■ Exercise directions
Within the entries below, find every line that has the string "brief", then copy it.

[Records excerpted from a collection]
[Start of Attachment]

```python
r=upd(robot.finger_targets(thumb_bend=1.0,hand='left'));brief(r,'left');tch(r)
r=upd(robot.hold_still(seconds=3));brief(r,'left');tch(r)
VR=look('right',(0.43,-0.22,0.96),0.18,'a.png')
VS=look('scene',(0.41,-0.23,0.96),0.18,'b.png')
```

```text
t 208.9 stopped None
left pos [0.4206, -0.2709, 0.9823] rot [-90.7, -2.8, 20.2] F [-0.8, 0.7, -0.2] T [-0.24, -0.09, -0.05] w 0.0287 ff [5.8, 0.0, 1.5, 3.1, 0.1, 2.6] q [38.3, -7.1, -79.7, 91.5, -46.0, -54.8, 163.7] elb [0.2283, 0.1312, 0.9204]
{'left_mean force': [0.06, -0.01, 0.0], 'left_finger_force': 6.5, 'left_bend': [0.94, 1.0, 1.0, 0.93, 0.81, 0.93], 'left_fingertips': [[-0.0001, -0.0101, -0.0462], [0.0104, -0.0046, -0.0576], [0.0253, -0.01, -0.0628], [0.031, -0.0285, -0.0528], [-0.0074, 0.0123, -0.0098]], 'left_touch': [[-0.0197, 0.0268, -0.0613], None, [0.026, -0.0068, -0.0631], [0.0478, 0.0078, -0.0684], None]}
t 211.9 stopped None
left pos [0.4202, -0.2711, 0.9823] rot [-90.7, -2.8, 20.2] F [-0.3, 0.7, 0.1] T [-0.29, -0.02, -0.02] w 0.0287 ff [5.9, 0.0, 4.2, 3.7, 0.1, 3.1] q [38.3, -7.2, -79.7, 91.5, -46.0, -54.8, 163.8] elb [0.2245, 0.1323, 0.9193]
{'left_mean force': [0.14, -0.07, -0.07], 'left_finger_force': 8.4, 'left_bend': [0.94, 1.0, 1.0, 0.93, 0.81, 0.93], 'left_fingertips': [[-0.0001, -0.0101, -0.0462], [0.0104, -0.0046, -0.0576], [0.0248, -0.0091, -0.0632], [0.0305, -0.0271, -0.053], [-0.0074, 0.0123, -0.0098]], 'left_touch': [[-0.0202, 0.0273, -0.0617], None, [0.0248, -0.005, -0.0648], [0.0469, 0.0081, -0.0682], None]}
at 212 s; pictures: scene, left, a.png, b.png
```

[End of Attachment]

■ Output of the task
r=upd(robot.finger_targets(thumb_bend=1.0,hand='left'));brief(r,'left');tch(r)
r=upd(robot.hold_still(seconds=3));brief(r,'left');tch(r)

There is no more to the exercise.